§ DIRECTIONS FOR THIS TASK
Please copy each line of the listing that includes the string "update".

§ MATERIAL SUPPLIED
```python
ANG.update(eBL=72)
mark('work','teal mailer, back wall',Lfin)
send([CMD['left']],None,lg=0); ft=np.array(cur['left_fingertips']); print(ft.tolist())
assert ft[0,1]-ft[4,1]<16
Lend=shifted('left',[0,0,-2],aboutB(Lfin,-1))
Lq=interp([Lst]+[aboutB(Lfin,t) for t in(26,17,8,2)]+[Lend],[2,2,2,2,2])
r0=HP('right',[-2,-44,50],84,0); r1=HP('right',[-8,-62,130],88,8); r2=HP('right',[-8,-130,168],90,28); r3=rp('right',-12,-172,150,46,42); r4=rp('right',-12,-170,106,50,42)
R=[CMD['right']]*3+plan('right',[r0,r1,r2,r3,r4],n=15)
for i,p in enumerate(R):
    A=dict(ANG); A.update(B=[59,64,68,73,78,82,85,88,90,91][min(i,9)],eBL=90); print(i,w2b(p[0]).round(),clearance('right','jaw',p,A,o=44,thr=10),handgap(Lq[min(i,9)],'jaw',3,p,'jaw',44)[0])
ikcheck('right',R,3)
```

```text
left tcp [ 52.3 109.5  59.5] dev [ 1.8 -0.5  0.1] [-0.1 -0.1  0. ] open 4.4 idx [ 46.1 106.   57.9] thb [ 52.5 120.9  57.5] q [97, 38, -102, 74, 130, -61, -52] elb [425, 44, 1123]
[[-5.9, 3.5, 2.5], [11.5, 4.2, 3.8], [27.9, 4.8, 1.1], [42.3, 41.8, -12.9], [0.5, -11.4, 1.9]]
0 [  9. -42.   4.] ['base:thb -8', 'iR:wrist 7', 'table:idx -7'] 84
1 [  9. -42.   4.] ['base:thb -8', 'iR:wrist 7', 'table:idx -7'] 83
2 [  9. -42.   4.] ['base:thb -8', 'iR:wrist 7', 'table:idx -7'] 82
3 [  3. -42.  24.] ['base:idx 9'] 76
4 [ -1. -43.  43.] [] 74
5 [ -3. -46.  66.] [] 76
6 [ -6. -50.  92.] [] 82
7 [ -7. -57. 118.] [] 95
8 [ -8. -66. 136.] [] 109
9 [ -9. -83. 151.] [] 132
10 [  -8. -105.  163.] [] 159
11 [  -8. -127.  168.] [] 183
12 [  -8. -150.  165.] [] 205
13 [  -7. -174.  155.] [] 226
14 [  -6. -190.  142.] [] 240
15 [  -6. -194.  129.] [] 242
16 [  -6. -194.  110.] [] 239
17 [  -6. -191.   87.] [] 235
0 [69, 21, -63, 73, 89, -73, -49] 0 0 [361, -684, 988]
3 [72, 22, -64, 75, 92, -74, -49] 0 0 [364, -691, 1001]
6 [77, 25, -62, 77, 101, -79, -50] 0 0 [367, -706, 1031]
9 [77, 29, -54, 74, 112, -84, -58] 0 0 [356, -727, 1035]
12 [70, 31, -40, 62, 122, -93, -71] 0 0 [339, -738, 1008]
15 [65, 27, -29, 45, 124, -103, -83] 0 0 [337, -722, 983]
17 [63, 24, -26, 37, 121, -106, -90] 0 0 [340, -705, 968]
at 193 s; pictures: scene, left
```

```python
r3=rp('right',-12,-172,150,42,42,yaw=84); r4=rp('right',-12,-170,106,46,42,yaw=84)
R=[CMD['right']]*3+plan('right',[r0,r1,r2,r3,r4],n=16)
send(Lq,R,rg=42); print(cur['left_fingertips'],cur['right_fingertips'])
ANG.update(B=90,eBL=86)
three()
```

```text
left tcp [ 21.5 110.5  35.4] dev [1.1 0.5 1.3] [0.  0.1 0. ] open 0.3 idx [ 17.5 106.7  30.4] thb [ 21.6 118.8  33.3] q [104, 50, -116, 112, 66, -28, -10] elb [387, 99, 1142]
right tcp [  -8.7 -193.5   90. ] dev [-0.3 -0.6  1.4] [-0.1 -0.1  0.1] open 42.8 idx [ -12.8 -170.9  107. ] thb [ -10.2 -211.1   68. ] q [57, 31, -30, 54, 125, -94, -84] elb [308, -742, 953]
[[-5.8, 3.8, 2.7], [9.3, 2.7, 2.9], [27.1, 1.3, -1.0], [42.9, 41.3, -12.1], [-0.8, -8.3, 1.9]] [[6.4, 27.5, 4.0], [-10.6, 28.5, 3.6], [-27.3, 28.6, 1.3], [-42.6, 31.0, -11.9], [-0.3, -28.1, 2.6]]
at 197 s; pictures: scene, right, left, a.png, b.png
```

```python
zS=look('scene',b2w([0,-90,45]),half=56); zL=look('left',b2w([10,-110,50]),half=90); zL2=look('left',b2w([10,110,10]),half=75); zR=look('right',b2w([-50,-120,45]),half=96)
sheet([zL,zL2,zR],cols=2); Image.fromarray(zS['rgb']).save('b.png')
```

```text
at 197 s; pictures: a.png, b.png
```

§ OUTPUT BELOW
ANG.update(eBL=72)
    A=dict(ANG); A.update(B=[59,64,68,73,78,82,85,88,90,91][min(i,9)],eBL=90); print(i,w2b(p[0]).round(),clearance('right','jaw',p,A,o=44,thr=10),handgap(Lq[min(i,9)],'jaw',3,p,'jaw',44)[0])
ANG.update(B=90,eBL=86)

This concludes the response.